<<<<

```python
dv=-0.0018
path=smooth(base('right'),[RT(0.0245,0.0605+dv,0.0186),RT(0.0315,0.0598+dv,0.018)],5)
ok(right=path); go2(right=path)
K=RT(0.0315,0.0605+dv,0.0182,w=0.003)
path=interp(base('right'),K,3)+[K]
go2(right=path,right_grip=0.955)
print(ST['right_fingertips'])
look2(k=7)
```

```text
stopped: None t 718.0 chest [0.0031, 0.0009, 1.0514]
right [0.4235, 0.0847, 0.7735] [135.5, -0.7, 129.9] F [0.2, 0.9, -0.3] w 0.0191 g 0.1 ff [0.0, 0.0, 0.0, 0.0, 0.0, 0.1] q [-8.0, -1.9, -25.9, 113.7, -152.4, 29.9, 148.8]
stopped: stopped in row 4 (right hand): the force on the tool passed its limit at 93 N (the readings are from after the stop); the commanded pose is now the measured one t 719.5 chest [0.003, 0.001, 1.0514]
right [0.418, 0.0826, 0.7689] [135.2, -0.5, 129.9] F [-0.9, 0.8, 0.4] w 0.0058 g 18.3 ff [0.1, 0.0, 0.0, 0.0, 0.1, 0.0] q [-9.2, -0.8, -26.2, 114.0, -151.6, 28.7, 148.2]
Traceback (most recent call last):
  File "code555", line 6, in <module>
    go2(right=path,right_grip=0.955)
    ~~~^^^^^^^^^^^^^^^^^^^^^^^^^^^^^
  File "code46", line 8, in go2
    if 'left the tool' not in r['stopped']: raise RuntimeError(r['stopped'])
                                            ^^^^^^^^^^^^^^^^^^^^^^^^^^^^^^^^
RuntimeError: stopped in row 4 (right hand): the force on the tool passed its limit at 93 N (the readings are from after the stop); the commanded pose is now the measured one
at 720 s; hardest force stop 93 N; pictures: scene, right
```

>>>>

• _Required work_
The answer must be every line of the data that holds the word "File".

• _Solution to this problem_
  File "code555", line 6, in <module>
  File "code46", line 8, in go2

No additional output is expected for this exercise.